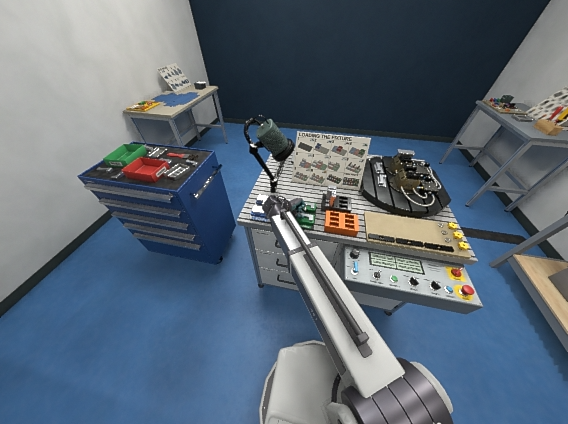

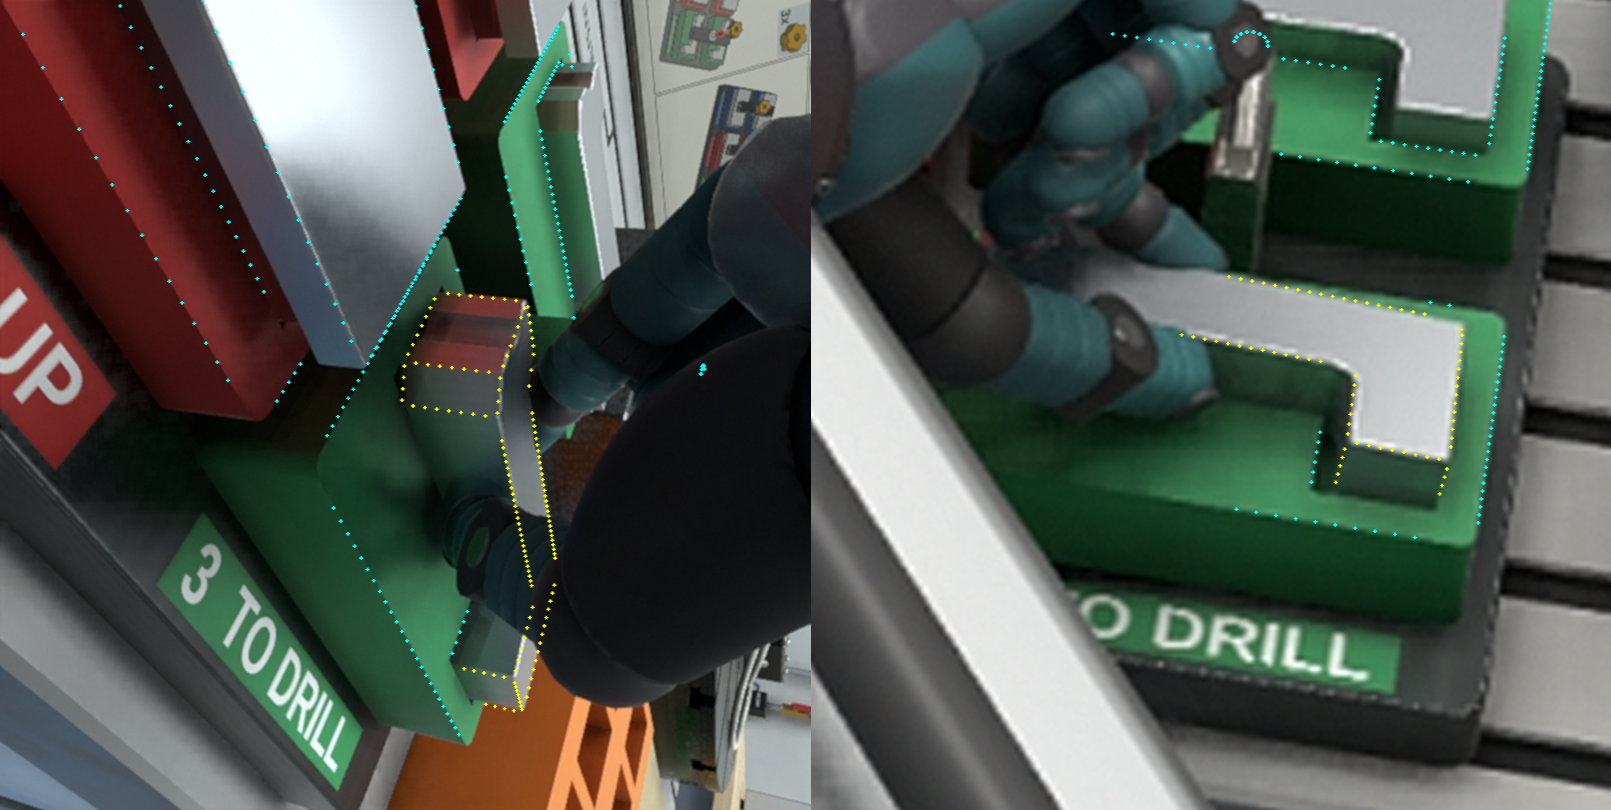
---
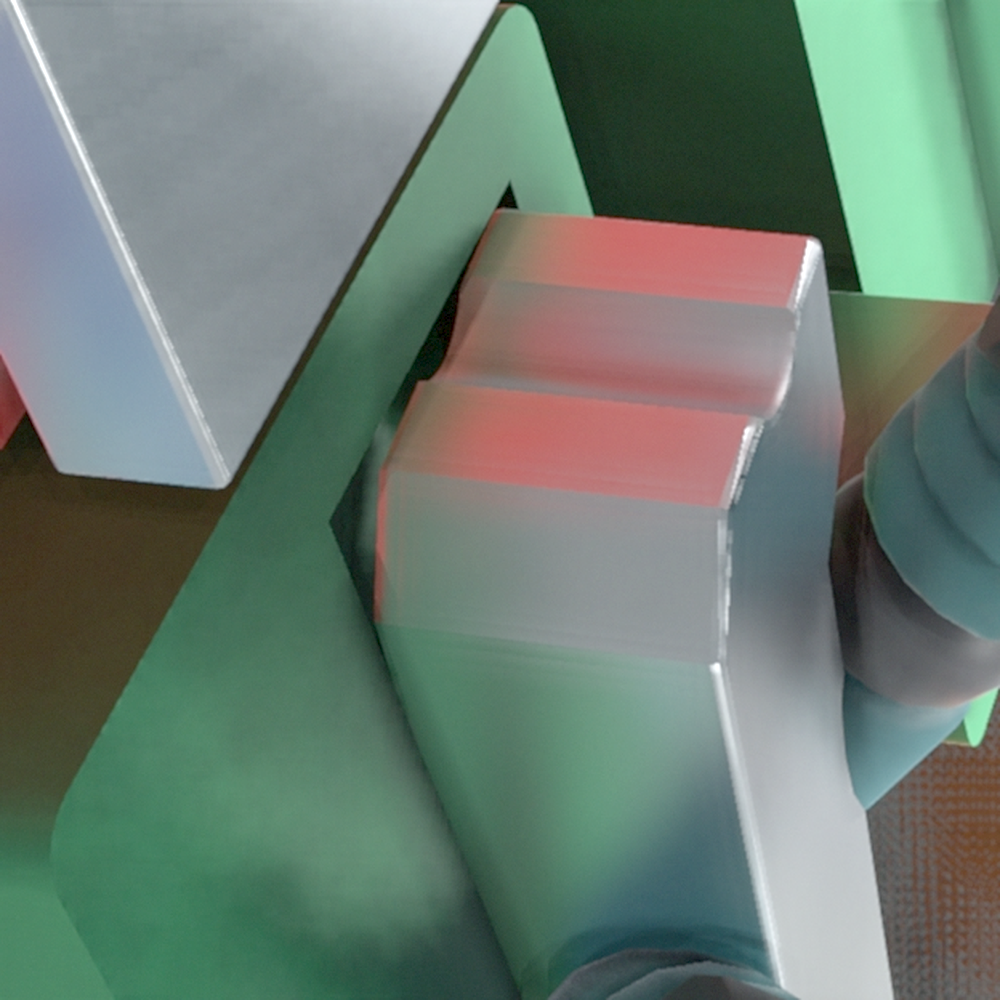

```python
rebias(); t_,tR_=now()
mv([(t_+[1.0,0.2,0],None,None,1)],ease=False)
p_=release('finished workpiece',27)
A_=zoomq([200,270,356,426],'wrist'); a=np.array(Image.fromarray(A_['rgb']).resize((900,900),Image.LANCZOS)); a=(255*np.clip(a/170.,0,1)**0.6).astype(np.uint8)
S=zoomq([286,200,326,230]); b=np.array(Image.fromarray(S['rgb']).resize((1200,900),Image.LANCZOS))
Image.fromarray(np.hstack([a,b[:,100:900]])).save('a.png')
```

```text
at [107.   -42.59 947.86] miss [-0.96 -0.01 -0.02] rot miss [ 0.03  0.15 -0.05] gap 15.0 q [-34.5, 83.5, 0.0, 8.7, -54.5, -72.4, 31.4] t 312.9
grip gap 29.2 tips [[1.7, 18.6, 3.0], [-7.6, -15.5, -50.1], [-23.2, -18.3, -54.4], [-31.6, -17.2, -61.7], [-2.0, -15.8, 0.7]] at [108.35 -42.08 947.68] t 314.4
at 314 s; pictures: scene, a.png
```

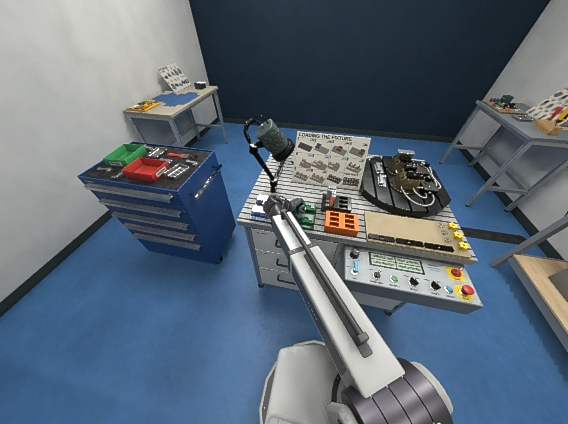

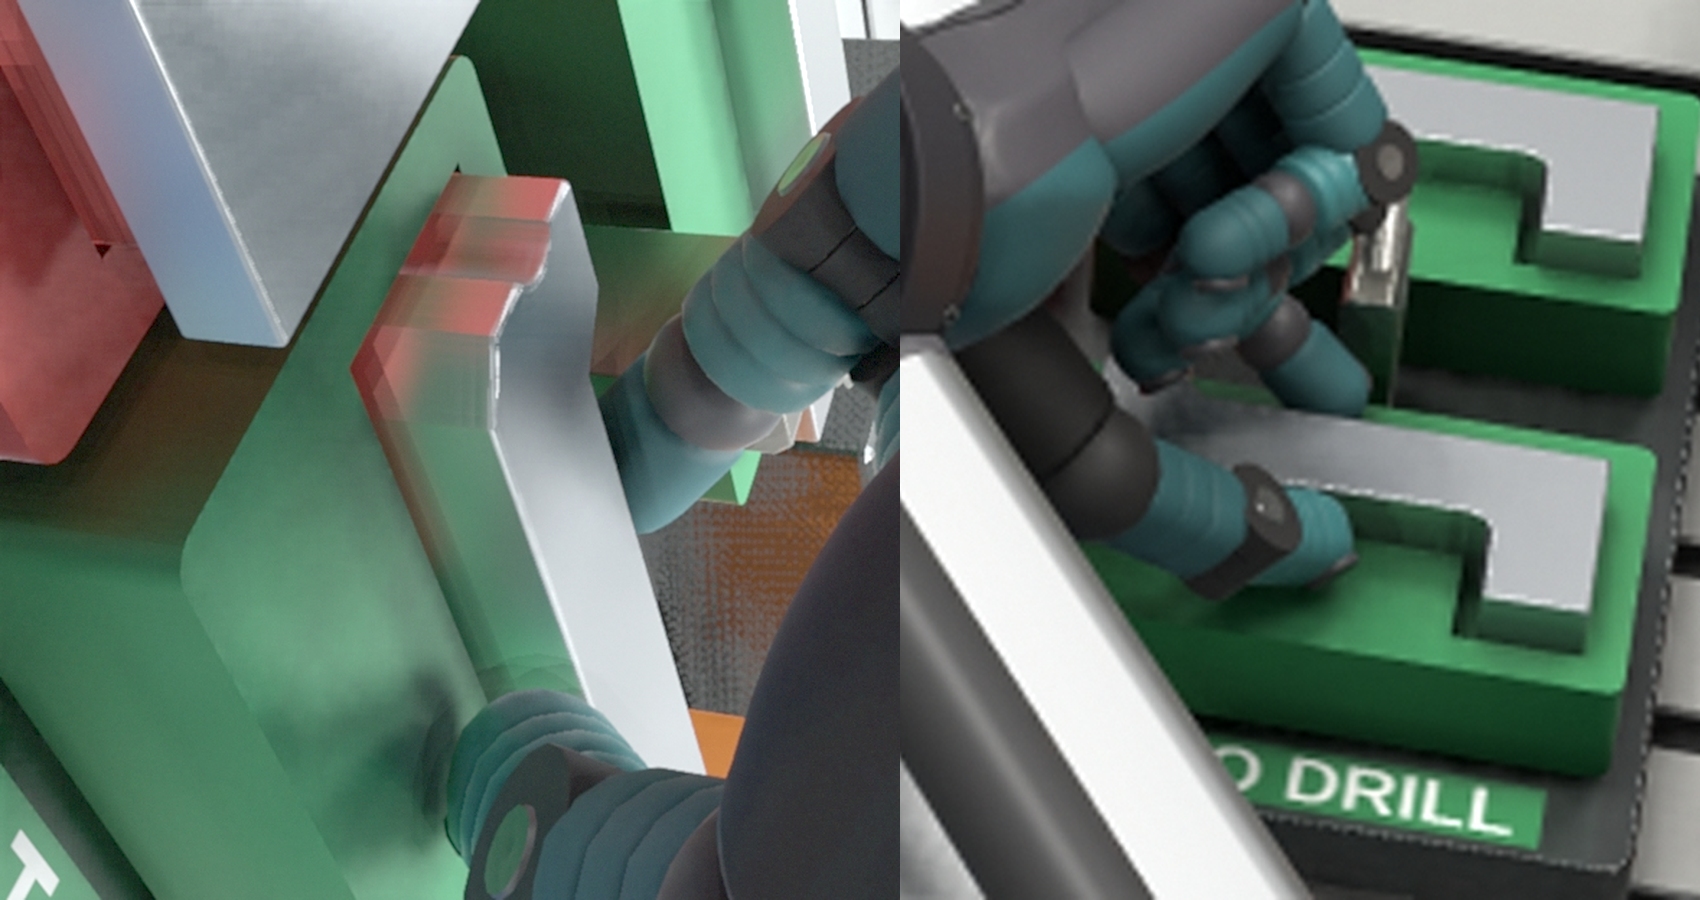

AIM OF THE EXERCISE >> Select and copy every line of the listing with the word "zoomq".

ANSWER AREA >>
A_=zoomq([200,270,356,426],'wrist'); a=np.array(Image.fromarray(A_['rgb']).resize((900,900),Image.LANCZOS)); a=(255*np.clip(a/170.,0,1)**0.6).astype(np.uint8)
S=zoomq([286,200,326,230]); b=np.array(Image.fromarray(S['rgb']).resize((1200,900),Image.LANCZOS))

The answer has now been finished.